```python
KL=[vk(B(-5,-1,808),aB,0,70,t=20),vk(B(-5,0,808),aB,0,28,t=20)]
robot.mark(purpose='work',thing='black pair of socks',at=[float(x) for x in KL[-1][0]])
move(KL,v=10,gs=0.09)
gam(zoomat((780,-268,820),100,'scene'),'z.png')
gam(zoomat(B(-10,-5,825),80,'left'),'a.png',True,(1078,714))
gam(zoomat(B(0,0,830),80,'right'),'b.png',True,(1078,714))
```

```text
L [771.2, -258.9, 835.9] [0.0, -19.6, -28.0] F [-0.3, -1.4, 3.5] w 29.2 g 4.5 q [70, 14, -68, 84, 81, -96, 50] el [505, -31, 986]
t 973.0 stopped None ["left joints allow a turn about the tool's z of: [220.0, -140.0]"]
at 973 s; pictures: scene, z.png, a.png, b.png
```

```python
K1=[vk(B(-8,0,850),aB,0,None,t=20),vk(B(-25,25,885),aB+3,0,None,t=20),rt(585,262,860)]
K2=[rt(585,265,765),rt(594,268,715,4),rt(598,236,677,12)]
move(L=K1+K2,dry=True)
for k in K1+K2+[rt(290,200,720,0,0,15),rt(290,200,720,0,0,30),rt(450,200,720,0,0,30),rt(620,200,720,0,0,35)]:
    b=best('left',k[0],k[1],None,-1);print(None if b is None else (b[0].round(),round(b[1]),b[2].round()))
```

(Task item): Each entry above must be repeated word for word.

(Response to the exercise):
```python
KL=[vk(B(-5,-1,808),aB,0,70,t=20),vk(B(-5,0,808),aB,0,28,t=20)]
robot.mark(purpose='work',thing='black pair of socks',at=[float(x) for x in KL[-1][0]])
move(KL,v=10,gs=0.09)
gam(zoomat((780,-268,820),100,'scene'),'z.png')
gam(zoomat(B(-10,-5,825),80,'left'),'a.png',True,(1078,714))
gam(zoomat(B(0,0,830),80,'right'),'b.png',True,(1078,714))
```

```text
L [771.2, -258.9, 835.9] [0.0, -19.6, -28.0] F [-0.3, -1.4, 3.5] w 29.2 g 4.5 q [70, 14, -68, 84, 81, -96, 50] el [505, -31, 986]
t 973.0 stopped None ["left joints allow a turn about the tool's z of: [220.0, -140.0]"]
at 973 s; pictures: scene, z.png, a.png, b.png
```

```python
K1=[vk(B(-8,0,850),aB,0,None,t=20),vk(B(-25,25,885),aB+3,0,None,t=20),rt(585,262,860)]
K2=[rt(585,265,765),rt(594,268,715,4),rt(598,236,677,12)]
move(L=K1+K2,dry=True)
for k in K1+K2+[rt(290,200,720,0,0,15),rt(290,200,720,0,0,30),rt(450,200,720,0,0,30),rt(620,200,720,0,0,35)]:
    b=best('left',k[0],k[1],None,-1);print(None if b is None else (b[0].round(),round(b[1]),b[2].round()))
```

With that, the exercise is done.